Military Command Relationships and Nomenclature

As a Naval Officer, we live in an organizational structure that gets more complex the higher in the chain of command you go. As a Naval Aviator in squadron in a carrier air wing, it is relatively simple. The squadron commanding officer reports to the air wing commander and the air wing commander reports to the battle group (or strike group as they are now called) commander.

From there it becomes much more complex. Normally, admiral in charge of the battle group commander reports to a numbered fleet commander but there are some cases where the admiral could be assigned as the Joint Task Group commander and report directly to the Chairman of the Joint Chiefs of staff. Or, one of the battle group’s assets could be assigned to report the joint chiefs. Under the current joint structure, one could be a SEAL Team leader as an ensign or a chief petty officer and be a joint task group commander and report to a four star admiral or general.

As a chief of staff for a flag officer, one of the first things I learned was that in prepping your boss, i.e. the admiral, for meeting with other flag and general officers, make sure he is up-to-date on any changes in the command relationships that affect those who will be in the room. You don’t want him to be blindsided on this issue or any other. A successful meeting of admirals in one in which their deputy chiefs of staff have all the flag officers nodding in the vertical on the key issues. If they don’t, you will have many long days ahead!
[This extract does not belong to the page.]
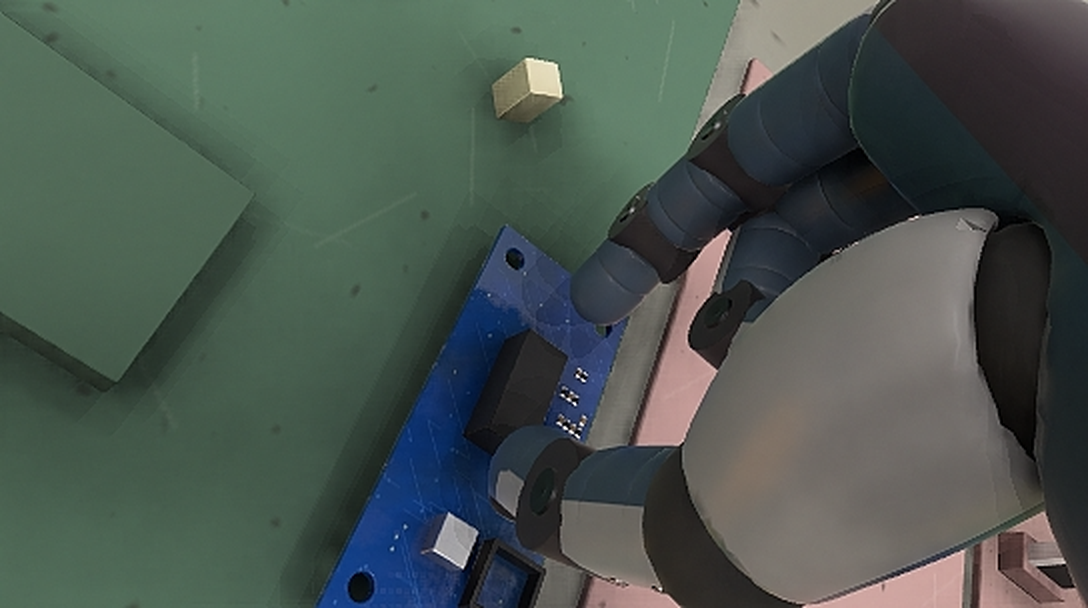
Some of the command relationships can be really byzantine because in Korea for example, the Commander, United Nations Command has a naval component commander who can be a South Korean admiral or the Commander, U.S. Seventh Fleet or a U.S. admiral who is also the Commander, U.S. Naval Forces Korea (CNFK). The three star admiral who command’s Seventh Fleet has many other relationships. The admiral who has the CNFK billet quickly learns that he has an administrative command and does not command any ships. If, on the other hand, if the naval component commander is a South Korean, he only commands the U.S. ships assigned to him for specific missions. In any war, U.S. naval units that would be sent to support a war in Korea would be under the operational command (and provided by) Seventh Fleet in support of the Commander-in-Chief, United Command. Seventh’s fleet’s operational chain of command goes up through Commander, Pacific Fleet whose boss is Commander, Pacific Command and is now abbreviated as PACOM. PACOM, as he is known, is a peer to the Commander United Nations Command. Even this description is a simplification of the command relationships that swirl around the peninsula that is one short step away from a shooting war.
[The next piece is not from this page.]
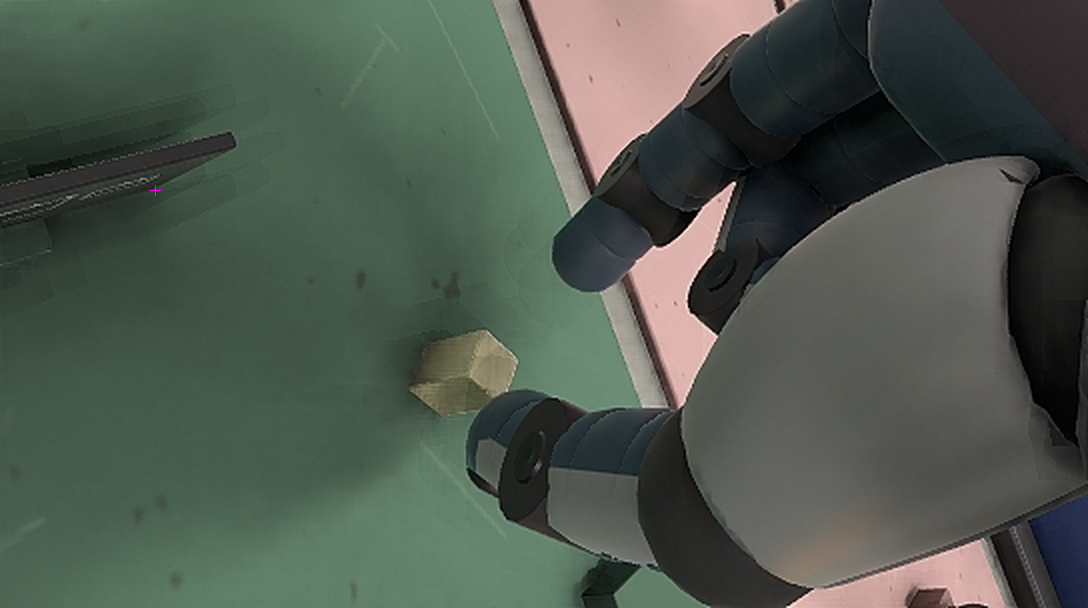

The point of this is that as a novelist, I tried to simplify the command relationships while at the same time be as accurate as possible. What I did was skip key levels and only refer to the units in the fight and their overall commander. All the levels in between were for the most part ignored. The guiding rule is that unless the complexity of the command relationship adds to the plot, it is left out. While the details may be interesting to me and some others who have had to operate in these types of joint commands, for the majority of readers, it is not relevant.

Which leads me to the second problem – the terminology of equipment – and when and where to be specific. While many of us who have flown military aircraft back in the 1970s know the difference between an APX-76 transponder and earlier, less capable ones, most people don’t. Readers of military historical fiction know that a transponder is an electronic means of telling friendly aircraft from foes. Few know the difference between the different modes unless they are either in defense industry or pilots.

While writing BIG MOTHER 40 and what I hope to be follow-on novels, I struggled to be accurate in terms of equipment but not bore readers with administrivia about the precise names of the equipment in the aircraft. I spent a lot of time on the net making sure that the aircraft were equipped with the equipment described or the folks on the ground had access to the weapon. But beyond that, detail that does not add to the plot or the action doesn’t need to be included.